読書感想文


てるてる坊主の照子さん(中)
なかにし礼著
新潮文庫
2003年8月1日第1刷
定価400円

 「てるてる坊主の照子さん(上)」の続巻。
 長女の春子にはスケート選手としての才能があった。梅田のスケートリンクにやってきた東京の指導者稲垣に春子のレッスンを頼む照子。次女の夏子はジュニア選手権で最高得点を出したにもかかわらず、年齢規定で1位とはならず、スケートをやめるが、芸能プロからのスカウトが来て子役で梅田コマなどに出演するようになる。激しい練習のをやり遂げようとして我慢を重ね、春子は病に倒れる。そして、照子も胆石で入院。一方、春男はふとしたことで知り合った浄瑠璃のお師匠さんと浮気をしていたことが発覚し、岩田家はてんてこまいとなる。

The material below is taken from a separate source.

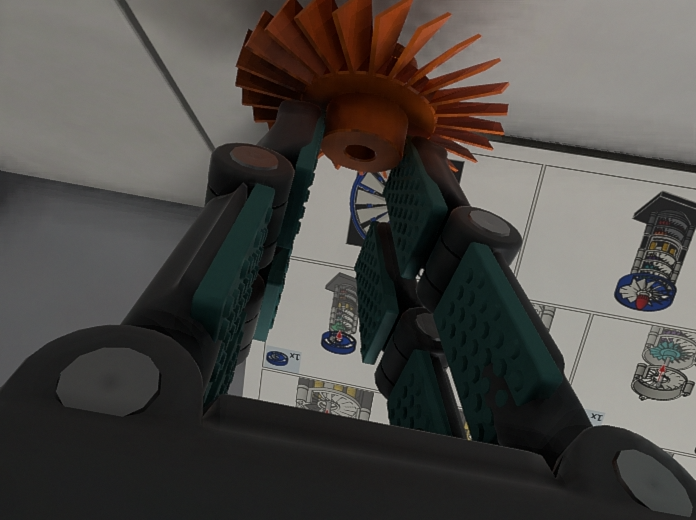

 長女と次女に母が注ぐ異常なまでの情熱に対し、三女と四女はほとんど振り向いてもらえない状態が続く。主人公はいうまでもなく母親の照子であり、彼女を中心として話が進む以上、物語は長女と次女に焦点が当たるのは当然かもしれないが、母親不在の間の父親の行動が浮気だけではあるまい。父と、見放されたかっこうの下の娘たちの様子などにも目が配られていたら、もっと家族というもののあり方を考えさせる深みが出たのに、と思う。

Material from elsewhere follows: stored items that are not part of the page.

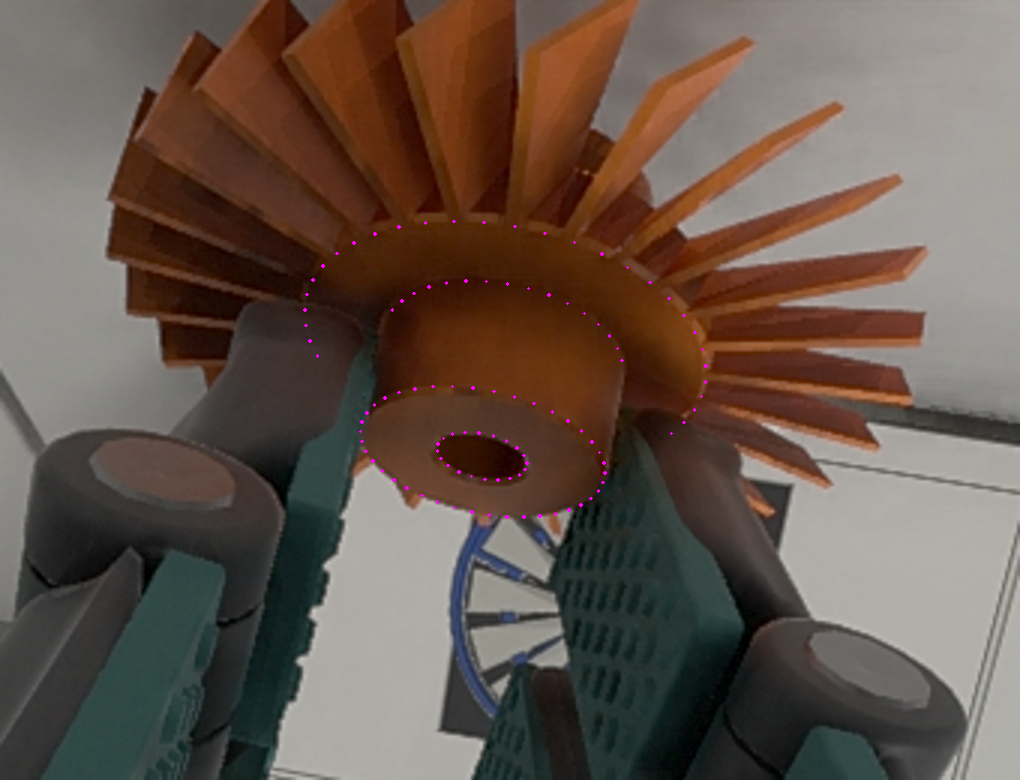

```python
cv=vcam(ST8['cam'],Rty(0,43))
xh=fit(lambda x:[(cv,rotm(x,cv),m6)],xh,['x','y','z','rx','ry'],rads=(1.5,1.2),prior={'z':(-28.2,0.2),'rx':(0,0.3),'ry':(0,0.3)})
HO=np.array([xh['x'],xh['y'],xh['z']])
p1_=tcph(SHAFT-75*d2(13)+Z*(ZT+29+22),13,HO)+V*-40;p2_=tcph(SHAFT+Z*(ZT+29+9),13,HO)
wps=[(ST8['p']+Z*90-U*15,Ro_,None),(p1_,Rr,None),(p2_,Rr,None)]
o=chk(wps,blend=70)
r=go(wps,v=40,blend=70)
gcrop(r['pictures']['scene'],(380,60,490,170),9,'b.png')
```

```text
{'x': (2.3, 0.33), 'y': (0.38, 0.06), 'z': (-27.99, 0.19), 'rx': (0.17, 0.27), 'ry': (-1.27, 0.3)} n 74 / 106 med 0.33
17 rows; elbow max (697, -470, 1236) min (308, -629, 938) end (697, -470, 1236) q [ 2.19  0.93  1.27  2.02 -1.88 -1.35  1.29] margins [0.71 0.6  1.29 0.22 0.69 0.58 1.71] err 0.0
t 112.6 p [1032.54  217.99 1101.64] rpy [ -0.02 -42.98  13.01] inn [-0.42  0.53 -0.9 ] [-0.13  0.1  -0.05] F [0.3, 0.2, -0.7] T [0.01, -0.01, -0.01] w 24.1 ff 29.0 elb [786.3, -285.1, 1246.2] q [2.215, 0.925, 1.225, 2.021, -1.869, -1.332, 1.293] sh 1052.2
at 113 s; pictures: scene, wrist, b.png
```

 作者は下巻のあとがきでなぜ上の二人の才能は開花し、下の二人はそうでなかったかということをこの作品から描き出そうとしたという内容のことを書いているが、上の二人への母の力の入れ方は尋常ではなく、そこでエネルギーを使い果たしたのだなと思うのみである。
 物語はいよいよ佳境。娘たちと母親の関係がどう変化していくかが下巻の見どころとなろうか。